Acute toxicity: inhalation

The results from an inhalation risk test (with outdated methodology and lack of proper analytical verification of the test  atmosphere concentration), where the rats were exposed to the dusty parts (predominant size range of 2 -20 µm) of the test substance for 8 hours at a mean nominal concentration of 2.6 mg/l indicated, that the test substance is not toxic by the inhalation route as no deaths occurred and no clinical signs were noted.

 

Acute toxicity: dermal

A GLP dermal toxicity study was conducted according to OECD guideline 402 with rats (Wistar strain, 14 days of observation).

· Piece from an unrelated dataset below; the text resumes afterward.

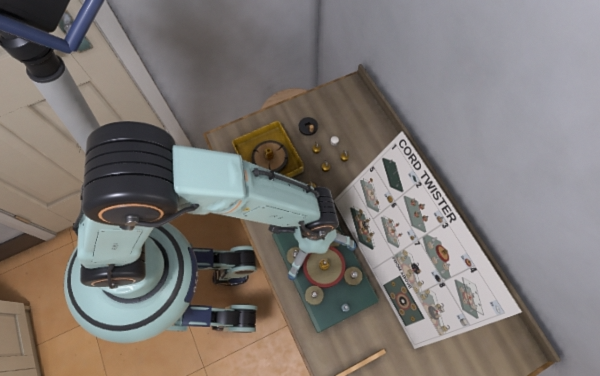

The dermal LD50 in rats (5 animals/sex) was > 2000 mg/kg bw (IBDU, purity 90.3%). There were no unusual observations of any kind at the limit dose of 2000 mg/kg bw (BASF AG, 2008).

Justification for classification or non-classification

No classification and labeling is required, as the oral LD50 was greater than 10000 mg/kg and the dermal LD50 was greater than 2000 mg/kg with no mortality observed in both studies.